为了迎接远道而来的我们,嘎婆特意杀了一条狗,把亲戚朋友都动员起来为我们做菜。离吃饭还有一段时间,大伙决定先安营扎寨,把帐篷扎到学校操场去。但热情的嘎婆无论如何不让我们去学校,让我们就把帐篷扎在她家的木楼上。最后,十几顶帐篷把嘎婆家的木楼占得满满的。

扎好帐篷,饭也做好了,嘎婆家的堂屋里架上了三张桌子,狗肉、香猪肉、粉肠、酸鱼……每张桌子都摆满了佳肴。嘎婆的儿子从里屋提来一桶约15公斤的米酒,在桌子上摆上一圈大碗,往每个碗里都倒上满满一碗酒。美女们一看赶紧溜之大吉,而小朋友们大概是第一次看到如此豪迈的阵势,兴奋得在桌子间蹿来蹿去。

在一片敬酒声中,大家很快满脸通红。酒至半酣,房门被推开,原来是干冲的款首(干冲侗族地区是唯一保留有“款”的地方,“款”类似族规,款首相当于族长)、歌师、村主任、妇女主任等一干人马闻讯而来。

15公斤米酒很快被喝了个桶朝天,嘎婆的儿子不知什么时候又提来了很多米酒,于是大碗米酒继续喝着,动听的侗族情歌也开始在屋子里飞扬起来。同去的美女为了助兴,把自己家乡的山歌也亮了出来。不知不觉中,每个人都有了朦胧醉意,而嘎婆她们的侗族情歌歌声正浓,她们或两人相对,或三人合唱,偶尔唱错,对方便高兴得手舞足蹈,我们只有坐在旁边观战的份儿。

“千户侗寨”告诉我们,歌师们已经斗上劲儿了,要分出一个高低胜负才会罢休。大伙一听不禁咂舌。此时酒桌上很多人早已不知去向,我四处找寻,发现他们已经转移阵地,跑到厨房里继续喝去了。

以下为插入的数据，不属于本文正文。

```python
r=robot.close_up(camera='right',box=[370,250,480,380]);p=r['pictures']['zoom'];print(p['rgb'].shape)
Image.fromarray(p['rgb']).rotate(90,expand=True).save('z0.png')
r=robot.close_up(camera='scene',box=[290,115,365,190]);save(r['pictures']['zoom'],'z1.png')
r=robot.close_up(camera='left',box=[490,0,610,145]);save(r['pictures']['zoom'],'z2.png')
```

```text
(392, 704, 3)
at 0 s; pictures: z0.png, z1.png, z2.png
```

这个晚上最后怎么散场的,我一点记忆都没有了,只记得歌师告诉我们,干冲地处湘桂古驿道,数百年来,无论是兵家游勇、商贾货郎、卒贩挑夫、赖佬乞丐、木工铁匠,还是逃荒避难的、补锅阉猪的、堪舆卖艺的、走朋串友的,络绎不绝地穿梭在这个村寨边。而无论是什么样的人,都能在干冲找到饭吃,借到地方住。因为干冲人素有“来者都是客”和“穷一辈不穷一餐”的观念,如谁家因吝啬不给求助的外地人施饭、借宿,全村男女老少会群起而攻之,从此这家的后生就难讨媳妇,女孩也嫁不到好人家。

高定,仙鹤落脚的地方

第二天中餐后,我们要翻过几座山头徒步去高定。越过嘎婆门前的小河,爬上高高的山头,嘎婆她们“下次再来”的喊声还在耳边回荡,她们挥动的手依然可以看见。

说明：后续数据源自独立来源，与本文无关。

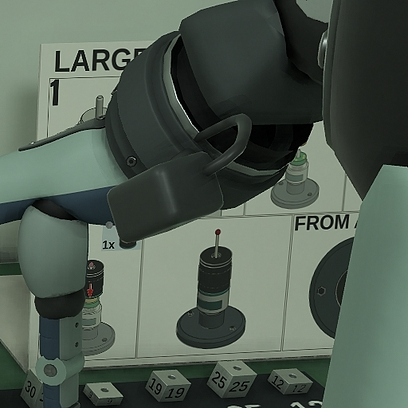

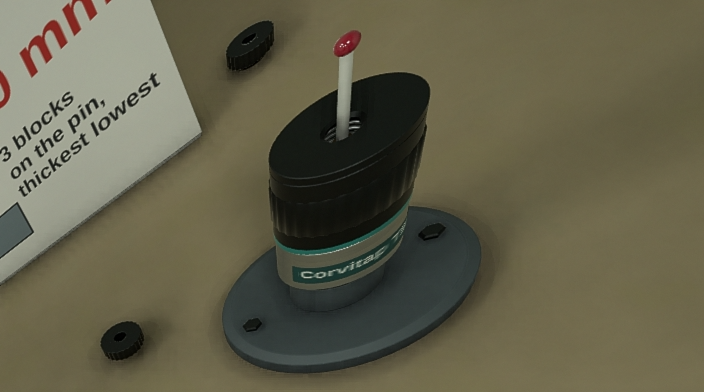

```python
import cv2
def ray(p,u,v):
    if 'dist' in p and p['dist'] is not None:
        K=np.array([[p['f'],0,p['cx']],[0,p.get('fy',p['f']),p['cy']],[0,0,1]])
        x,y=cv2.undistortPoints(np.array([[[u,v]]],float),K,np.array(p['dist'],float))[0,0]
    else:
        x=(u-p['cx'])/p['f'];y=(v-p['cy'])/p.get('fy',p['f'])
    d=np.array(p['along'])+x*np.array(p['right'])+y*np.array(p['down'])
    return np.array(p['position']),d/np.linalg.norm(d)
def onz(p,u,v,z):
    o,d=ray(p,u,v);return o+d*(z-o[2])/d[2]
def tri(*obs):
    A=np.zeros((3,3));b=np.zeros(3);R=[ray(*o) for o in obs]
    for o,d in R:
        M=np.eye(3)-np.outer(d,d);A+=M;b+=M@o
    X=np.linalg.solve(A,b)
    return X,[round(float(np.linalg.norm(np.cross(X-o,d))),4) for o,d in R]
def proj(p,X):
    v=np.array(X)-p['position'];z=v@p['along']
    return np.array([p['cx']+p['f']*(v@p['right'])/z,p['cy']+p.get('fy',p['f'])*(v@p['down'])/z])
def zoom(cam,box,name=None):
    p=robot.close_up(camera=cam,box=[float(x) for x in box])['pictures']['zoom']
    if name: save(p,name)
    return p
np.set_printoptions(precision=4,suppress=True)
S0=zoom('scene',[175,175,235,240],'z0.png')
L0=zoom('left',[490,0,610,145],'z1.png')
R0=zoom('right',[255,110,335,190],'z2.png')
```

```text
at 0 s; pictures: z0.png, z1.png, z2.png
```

高定距独峒约10公里,与干冲一样都分布在侗族“圣山”三省坡下面,从干冲到高定有青石板铺成的山路相通,徒步约一个半小时可达。

离开干冲时,热心的“千户侗寨”给他在高定的同学吴老师打了个电话,让吴老师到村口接我们。沿着植被茂密、稻田纵横的山间小路,我们很快爬上了最高的垭口,翻过垭口下去就是高定。

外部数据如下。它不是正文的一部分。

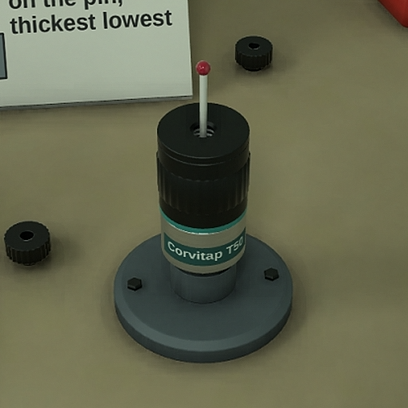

由于同行的小朋友多,我们的队伍拖得老长,我走在最后收队。快到山脚时,我拨打吴老师的电话,电话刚接通他就告诉我,他已在我们前面的队伍中了。在他的带领下,我们很快到了村里的制高点——高定小学,这是我们当天计划中的宿营地。吴老师告诉我们,小学正在维修,没水也没电,让我们到他家楼上扎营。在大家一再推托后,他突然想起他家屋后有两块稻田,这几天刚好收割完稻谷,田里被打羽毛球的小朋友踩得平平整整的,非常适合扎营。大家一听大喜,马上收拾东西开拔。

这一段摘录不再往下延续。